Une déconnexion qui tend à devenir la norme

La déconnexion entre le revenu et le travail est déjà bien amorcée. C'est une tendance des sociétés industrialisées contemporaines qui se matérialise notamment par :

  • l'accroissement de la part des prestations sociales (notamment chômage) au sein du PIB ;
  • l'importance des externalités positives dans la création de valeur économique.
    « Ce qui était vrai aux temps les plus reculés de notre histoire ne l’est plus totalement aujourd’hui car, depuis, la nature et la place du travail ont fortement évolué dans notre société. D’ores et déjà, une fraction croissante du revenu des ménages se forme indépendamment de toute participation à l’effort productif, puisque la part des prestations sociales ne cesse de s’accroître dans le PIB, passant de moins de 12% en 1949 à 30% en 1998. [...] Le produit de notre travail n’est pas le fruit de notre seul mérite. Il est aussi le fruit du savoir né du travail des générations antérieures, qui conditionne l’ensemble des connaissances, le capital matériel et social accumulé, le niveau même des salaires, et encore les infrastructures et la culture même dans laquelle nous vivons. C’est cet ensemble qui est à l’origine de l’efficacité des efforts individuels et caractérise le niveau de vie d’un pays. Ces fruits appartiennent donc à tous, qu’ils travaillent ou non, et la justice sociale impose que chacun en perçoive une part égale. »
    Mouvement français pour un revenu de base, « Quelles sont les critiques ? ».
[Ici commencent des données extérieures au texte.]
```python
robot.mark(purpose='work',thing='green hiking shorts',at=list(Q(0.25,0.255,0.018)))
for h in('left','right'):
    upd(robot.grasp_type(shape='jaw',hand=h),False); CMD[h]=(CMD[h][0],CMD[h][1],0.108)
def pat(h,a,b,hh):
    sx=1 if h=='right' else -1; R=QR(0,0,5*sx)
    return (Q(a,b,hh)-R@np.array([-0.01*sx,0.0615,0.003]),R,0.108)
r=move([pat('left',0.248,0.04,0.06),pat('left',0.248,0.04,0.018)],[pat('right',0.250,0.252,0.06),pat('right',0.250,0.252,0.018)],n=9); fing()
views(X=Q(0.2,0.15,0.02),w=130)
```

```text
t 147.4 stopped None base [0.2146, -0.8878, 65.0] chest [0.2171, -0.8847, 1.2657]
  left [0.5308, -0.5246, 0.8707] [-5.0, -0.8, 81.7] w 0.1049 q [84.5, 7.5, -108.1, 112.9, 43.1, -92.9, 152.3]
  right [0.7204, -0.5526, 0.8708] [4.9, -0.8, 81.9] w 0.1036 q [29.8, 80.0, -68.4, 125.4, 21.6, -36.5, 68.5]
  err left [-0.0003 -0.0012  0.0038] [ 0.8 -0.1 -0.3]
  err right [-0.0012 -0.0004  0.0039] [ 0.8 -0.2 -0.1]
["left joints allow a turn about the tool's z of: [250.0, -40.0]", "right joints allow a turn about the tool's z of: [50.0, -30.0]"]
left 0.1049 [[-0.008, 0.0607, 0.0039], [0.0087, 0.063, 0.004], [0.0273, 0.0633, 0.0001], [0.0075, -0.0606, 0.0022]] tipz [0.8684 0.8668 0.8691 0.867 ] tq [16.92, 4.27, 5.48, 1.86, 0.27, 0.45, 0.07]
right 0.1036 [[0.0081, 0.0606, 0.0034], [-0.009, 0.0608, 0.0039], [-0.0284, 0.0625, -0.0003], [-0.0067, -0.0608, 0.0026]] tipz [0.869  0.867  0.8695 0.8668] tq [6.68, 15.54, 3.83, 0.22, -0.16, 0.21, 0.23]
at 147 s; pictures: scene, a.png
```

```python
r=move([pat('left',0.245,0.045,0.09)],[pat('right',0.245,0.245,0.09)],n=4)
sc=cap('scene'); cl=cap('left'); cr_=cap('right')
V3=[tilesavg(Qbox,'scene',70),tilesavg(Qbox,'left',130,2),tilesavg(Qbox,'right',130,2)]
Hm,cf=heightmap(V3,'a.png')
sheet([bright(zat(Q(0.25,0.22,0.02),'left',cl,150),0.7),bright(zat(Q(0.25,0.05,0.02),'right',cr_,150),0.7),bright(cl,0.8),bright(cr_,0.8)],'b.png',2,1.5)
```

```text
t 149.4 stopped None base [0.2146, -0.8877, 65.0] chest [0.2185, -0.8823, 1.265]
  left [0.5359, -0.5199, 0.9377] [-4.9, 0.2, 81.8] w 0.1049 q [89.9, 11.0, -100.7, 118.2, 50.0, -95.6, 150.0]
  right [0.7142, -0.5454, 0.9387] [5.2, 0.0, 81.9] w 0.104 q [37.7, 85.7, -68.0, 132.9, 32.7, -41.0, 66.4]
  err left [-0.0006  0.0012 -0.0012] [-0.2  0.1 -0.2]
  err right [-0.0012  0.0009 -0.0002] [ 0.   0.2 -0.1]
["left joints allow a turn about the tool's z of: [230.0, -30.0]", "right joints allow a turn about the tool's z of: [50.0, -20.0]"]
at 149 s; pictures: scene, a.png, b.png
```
Des mécanismes régulateurs

Des mécanismes peuvent inciter les personnes touchant un revenu de base à exercer un travail salarié. Par exemple, si le montant du revenu de base n'est pas suffisant pour bien vivre, une grande partie des personnes seront conduites à travailler. Le travail pourra, en ce sens, toujours être la source de financement du revenu de base.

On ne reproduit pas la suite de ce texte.